Date Published: January 23, 2019
Publisher: Public Library of Science
Author(s): Silvia Ryanto, Mandy Wong, Petra Czarniak, Richard Parsons, Katherine Travers, Matthew Skinner, Bruce Sunderland, Baochuan Lin.
The primary objective was to determine if initial empirical intravenous dosing of gentamicin improved patient’s outcomes in pyelonephritis/urosepsis compared with alternative IV antibiotic management.
Retrospective cross-sectional descriptive study.
Public TertiaryTeaching Hospital serving adults in an urban centre.
All adult patient records with a recorded diagnosis of any of pyelonephritis/urosepsis, urinary tract infection, UTI, complicated urinary tract infection, bacteriuria, symptomatic bacteriuria and asymptomatic bacteriuria from 2nd February 2012 to 10th May 2014 were reviewed. Only patients treated with an empirical regimen of one or more IV antibiotics were included in the study.
The primary outcomes were: duration of IV antibiotic treatment, time to resolution of symptoms and length of hospital stay (LOS). Secondary end points were: compliance with Therapeutic Guidelines: Antibiotic (electronic version) (eTG) for severe pyelonephritis/urosepsis and appropriateness of gentamicin use.

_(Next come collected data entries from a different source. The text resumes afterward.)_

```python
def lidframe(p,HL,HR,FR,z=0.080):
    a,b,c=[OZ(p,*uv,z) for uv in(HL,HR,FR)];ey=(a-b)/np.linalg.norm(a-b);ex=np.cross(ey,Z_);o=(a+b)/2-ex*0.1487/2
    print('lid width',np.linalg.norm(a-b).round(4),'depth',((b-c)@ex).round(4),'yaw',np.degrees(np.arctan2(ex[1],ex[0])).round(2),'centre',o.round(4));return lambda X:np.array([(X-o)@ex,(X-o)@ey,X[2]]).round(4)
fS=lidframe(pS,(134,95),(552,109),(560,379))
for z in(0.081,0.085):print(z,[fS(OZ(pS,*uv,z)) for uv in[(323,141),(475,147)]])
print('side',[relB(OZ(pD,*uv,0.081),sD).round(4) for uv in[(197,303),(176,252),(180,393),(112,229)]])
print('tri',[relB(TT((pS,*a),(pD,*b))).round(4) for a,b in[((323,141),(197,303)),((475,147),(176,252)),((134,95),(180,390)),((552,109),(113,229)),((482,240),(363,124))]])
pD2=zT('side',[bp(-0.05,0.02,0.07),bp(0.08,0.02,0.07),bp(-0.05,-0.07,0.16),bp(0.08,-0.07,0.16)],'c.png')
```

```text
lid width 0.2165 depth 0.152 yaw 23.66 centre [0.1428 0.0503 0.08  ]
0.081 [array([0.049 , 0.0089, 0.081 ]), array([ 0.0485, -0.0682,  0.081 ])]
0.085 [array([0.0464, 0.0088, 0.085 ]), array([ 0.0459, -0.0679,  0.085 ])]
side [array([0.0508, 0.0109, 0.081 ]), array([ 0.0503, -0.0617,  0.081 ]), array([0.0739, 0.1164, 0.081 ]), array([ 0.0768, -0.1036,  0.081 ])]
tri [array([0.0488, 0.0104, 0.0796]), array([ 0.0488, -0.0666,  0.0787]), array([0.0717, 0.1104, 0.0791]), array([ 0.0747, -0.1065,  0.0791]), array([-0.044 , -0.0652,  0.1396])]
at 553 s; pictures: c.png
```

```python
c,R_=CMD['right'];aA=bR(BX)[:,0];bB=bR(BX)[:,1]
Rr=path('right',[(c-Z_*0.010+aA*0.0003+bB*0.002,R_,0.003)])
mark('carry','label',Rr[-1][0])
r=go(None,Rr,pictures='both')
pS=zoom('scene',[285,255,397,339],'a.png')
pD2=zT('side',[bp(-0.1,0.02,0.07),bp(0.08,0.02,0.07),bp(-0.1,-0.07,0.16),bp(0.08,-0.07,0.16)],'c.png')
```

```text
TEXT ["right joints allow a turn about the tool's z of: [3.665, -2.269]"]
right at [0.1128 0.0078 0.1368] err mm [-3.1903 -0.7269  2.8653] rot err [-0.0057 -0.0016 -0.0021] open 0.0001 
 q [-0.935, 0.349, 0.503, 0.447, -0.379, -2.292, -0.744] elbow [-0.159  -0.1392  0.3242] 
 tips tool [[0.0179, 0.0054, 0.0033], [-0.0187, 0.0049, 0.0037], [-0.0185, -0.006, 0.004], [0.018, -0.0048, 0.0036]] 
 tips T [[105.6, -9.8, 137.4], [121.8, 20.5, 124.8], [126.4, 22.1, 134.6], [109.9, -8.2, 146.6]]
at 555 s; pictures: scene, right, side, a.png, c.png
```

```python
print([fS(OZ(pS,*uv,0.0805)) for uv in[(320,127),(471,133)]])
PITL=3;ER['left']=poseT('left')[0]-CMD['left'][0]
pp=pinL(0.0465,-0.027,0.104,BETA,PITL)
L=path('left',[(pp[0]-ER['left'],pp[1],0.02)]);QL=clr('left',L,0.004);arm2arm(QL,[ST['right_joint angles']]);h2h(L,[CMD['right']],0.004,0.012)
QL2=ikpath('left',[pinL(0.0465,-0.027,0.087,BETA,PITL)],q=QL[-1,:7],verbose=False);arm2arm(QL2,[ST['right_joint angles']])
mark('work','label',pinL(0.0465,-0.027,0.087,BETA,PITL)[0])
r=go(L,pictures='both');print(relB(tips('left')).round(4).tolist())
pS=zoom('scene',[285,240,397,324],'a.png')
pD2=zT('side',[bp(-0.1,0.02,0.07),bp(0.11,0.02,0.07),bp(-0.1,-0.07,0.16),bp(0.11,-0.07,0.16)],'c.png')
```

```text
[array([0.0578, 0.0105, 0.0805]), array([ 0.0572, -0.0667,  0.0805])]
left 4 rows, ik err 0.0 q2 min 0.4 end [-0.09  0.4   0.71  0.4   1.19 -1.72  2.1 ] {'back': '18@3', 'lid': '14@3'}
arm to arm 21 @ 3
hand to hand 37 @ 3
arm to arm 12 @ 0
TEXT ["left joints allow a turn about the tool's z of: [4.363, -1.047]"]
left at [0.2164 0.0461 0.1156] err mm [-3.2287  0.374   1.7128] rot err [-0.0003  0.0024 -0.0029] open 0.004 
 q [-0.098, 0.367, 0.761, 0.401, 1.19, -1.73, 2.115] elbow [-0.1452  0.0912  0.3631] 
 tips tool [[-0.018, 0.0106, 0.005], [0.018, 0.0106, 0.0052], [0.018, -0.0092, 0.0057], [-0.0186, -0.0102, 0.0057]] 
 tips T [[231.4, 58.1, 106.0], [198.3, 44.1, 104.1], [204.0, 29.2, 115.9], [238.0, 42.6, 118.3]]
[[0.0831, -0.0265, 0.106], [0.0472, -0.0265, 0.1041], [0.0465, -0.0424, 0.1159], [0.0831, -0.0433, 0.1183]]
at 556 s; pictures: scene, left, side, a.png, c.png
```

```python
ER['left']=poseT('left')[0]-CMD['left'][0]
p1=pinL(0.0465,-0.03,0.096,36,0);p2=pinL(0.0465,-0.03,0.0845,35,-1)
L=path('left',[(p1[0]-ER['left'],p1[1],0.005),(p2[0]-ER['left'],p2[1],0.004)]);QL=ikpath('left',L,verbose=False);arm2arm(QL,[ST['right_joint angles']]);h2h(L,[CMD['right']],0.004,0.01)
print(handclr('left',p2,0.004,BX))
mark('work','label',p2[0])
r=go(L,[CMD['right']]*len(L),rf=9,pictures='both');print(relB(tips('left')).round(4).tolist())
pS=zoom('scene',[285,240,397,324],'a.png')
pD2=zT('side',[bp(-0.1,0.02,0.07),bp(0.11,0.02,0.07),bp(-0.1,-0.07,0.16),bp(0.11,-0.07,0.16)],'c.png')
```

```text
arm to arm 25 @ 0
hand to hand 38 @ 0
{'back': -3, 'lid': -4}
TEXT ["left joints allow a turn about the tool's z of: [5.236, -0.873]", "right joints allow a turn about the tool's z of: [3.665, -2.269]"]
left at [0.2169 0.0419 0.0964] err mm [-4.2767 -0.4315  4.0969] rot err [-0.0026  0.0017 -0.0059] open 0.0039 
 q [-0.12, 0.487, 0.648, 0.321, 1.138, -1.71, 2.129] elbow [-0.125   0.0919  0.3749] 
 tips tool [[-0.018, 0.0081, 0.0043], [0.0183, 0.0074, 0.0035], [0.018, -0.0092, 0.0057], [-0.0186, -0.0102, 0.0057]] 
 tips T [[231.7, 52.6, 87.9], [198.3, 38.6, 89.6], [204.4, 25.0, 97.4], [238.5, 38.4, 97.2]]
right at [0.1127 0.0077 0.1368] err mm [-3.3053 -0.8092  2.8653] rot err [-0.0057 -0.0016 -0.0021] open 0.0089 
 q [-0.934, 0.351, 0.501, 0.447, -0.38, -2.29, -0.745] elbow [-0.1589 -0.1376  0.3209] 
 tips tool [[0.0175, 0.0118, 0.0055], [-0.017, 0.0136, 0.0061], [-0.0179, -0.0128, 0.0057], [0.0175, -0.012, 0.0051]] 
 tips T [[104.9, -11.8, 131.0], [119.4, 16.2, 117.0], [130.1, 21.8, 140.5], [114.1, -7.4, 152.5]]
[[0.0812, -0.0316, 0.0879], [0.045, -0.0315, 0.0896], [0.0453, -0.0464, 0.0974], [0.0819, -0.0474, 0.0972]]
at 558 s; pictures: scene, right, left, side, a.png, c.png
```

Univariate and multivariable associations between baseline and demographic variables and the main outcomes were performed using Chi-square tests and a General Linear Model using the SAS version 9.2 software.
Of 295 patients reviewed 152 were prescribed one or more IV antibiotics and included in the study. Approximately half of the patients (n = 73, 48%) were prescribed IV piperacillin/tazobactam (Tazocin), while gentamicin was prescribed for 66 patients (43.4%). Of the 152 patients evaluated, 49 (32%) were given gentamicin first. Multivariable regression analysis showed that duration of IV treatment was shorter for those aged over 70 (40.2 hours vs 85.5 hours for those aged up to 70; p = 0.0074), and those who received gentamicin as first line treatment (41.3 hours vs 89.8 hours for those not receiving any gentamicin; p = 0.0312). After adjustment for age and gentamicin administration, there appeared to be no significant difference in duration of IV treatment for any other independent variables. No significant associations between the independent variables (gentamicin, age, gender, comorbidities, and eTG compliance) and either time to resolution of symptoms (median: 68 hours) or hospital LOS (median: 5 days) were observed.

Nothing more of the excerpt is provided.